20 Kasım 2008 Perşembe

Millî takımın Avusturya maçı

Avusturya deplasmanında ilk yarıda organize olmakta zorlanan, topu rakip yarı alanda tutamayan, rakibin presi ve organize atakları karşısında da aciz bir millî takım seyrettik. Ama devrenin sonlarında iki yaratıcı golle bir anda devreyi önde bitirdik. Elbette ikinci yarıda maç bu skor doğrultusunda seyretti. Eksiklerimiz çoktu, ama rakibin eksikleri çok daha etki etti futbollarına; bunu kabul etmemiz lâzım.

Bizim açımızdan Terim'in deneme tahtasına dönen takımımızda yine arayışlar açısından ilginç bir maçtı. Sabri-Gökhan Gönül ikilisi ilk kez birlikte oynadılar ve çok kötü bir görüntüleri yoktu. Ama yine de beyhude bir arayış ve saçmalama bence bu.

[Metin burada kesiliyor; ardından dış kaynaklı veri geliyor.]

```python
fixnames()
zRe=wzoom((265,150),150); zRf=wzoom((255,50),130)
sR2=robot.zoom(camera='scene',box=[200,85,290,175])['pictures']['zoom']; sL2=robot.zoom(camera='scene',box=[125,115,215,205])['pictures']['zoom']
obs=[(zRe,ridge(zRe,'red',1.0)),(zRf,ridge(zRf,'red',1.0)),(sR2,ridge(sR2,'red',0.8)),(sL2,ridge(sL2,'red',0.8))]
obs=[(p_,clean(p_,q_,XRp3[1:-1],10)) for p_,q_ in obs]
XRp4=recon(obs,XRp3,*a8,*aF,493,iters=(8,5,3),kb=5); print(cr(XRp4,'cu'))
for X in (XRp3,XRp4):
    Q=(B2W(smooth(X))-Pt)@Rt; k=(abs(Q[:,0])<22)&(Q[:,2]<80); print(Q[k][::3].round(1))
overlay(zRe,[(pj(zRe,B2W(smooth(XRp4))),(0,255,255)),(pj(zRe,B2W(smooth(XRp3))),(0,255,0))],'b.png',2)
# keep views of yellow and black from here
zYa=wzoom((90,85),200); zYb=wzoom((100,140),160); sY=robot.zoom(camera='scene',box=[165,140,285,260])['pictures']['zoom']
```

Eren Güngör için daha sezon başındaki Süper Kupa finalinden sonra görüşlerimi yazmıştım. "Aydın yok diye oynuyor ama Kafkas'ın Aydın dönünce de Ali'nin yerine Eren'i oynatmaya devam etmesi gerekir" demiştim (bkz: Abdullah ve Eren). Bu ülkenin maya olarak kesinlikle en iyi stoperi Eren ve mesela Fener'in Edu yerine mutlaka bu oyuncuyu alması gerektiğini düşünüyorum. Terim 3 ay sonra nihayet keşfetti bu çocuğu, şimdi yine o yarattı denecek. İnsanların kendi körlüklerine aldırmadan, Terim'i de putlaştırmak adına böyle saçmalıklara imza atmasına alıştık, o yüzden geçelim.

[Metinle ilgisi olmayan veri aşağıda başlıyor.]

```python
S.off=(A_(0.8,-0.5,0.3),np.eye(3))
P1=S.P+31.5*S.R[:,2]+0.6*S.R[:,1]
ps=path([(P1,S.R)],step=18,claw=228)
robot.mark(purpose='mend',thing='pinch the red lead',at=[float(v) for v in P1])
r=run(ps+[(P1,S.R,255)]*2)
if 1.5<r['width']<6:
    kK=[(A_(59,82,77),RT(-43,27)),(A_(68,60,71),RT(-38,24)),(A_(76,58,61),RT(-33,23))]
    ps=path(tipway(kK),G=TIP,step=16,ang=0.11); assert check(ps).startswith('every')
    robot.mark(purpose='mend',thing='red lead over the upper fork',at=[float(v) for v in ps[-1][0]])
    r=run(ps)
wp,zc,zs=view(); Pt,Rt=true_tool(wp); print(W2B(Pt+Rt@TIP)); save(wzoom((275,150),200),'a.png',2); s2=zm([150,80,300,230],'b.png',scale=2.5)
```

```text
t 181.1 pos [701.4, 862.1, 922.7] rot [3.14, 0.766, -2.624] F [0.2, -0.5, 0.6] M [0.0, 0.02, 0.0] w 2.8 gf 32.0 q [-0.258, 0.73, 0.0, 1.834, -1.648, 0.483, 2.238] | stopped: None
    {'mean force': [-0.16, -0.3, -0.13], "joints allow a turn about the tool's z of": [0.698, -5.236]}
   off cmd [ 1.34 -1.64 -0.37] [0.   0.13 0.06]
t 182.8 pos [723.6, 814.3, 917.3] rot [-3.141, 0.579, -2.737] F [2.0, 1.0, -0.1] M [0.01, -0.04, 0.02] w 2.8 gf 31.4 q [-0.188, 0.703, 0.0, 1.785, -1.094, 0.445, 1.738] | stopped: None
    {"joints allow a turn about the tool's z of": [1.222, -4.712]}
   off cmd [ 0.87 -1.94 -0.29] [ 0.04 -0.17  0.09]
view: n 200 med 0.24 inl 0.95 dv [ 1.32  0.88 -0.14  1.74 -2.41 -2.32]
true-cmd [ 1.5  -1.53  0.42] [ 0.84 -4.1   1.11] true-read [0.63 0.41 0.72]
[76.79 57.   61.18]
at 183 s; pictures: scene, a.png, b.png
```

Mehmet Yıldız'ın Semih'ten sonra en iyi ikinci santrforumuz olduğunu düşünüyorum ama dünkü performansı hayal kırıcıydı. Büyük takımlarda, üst düzey futbolda, uluslararası arenada yapamayacağını savunanlar bir nebze olsun haklı göründü ama Mehmet'e bu şansları üst üste birkaç maç vermeden kesin sonuca varmamak gerekir bence. Sırtı dönük bu kadar iyi oynayan bir adamı Avrupa liglerinde bile bulmak kolay değil çünkü.

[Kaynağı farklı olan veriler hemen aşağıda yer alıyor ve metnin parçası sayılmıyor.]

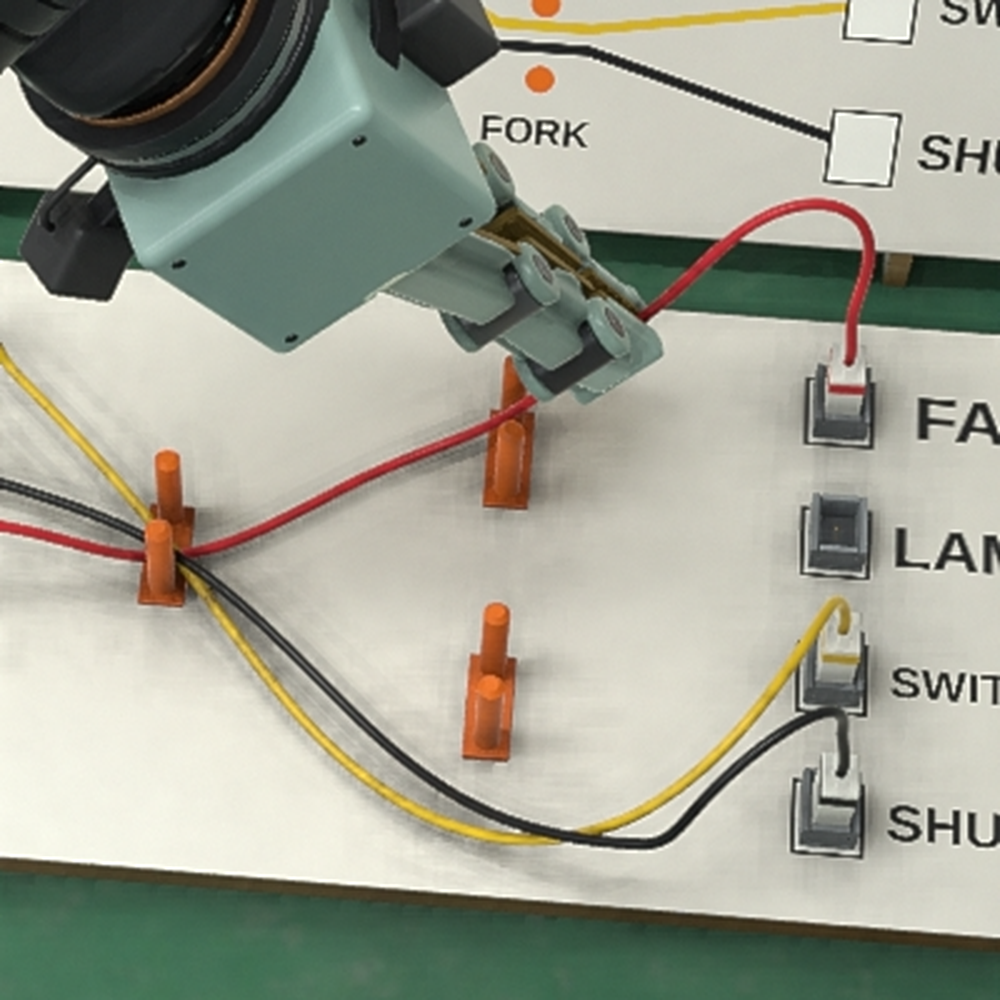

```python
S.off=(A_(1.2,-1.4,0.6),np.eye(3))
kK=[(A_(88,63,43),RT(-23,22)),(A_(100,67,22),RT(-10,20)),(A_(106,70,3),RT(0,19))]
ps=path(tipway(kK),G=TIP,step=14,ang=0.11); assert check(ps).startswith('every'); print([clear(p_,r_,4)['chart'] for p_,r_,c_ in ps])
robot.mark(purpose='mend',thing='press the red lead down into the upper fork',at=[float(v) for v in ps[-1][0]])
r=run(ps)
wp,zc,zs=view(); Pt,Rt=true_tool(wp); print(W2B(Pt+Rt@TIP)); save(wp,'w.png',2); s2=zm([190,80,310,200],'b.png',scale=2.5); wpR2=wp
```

Tuncay ise Fenerlilerin yüreğinde delikler açmaya devam ediyor. İngiltere'ye gittiği zaman asla ve asla harcanıp döneceğini düşünmemiş, bilakis oradan 4 büyüklerden birine zıplayacağını savunmuştum. Şimdi o dönem giderek yaklaşıyor. Tuncay da dünya çapında bir oyuncu olmaya doğru adım adım ilerliyor.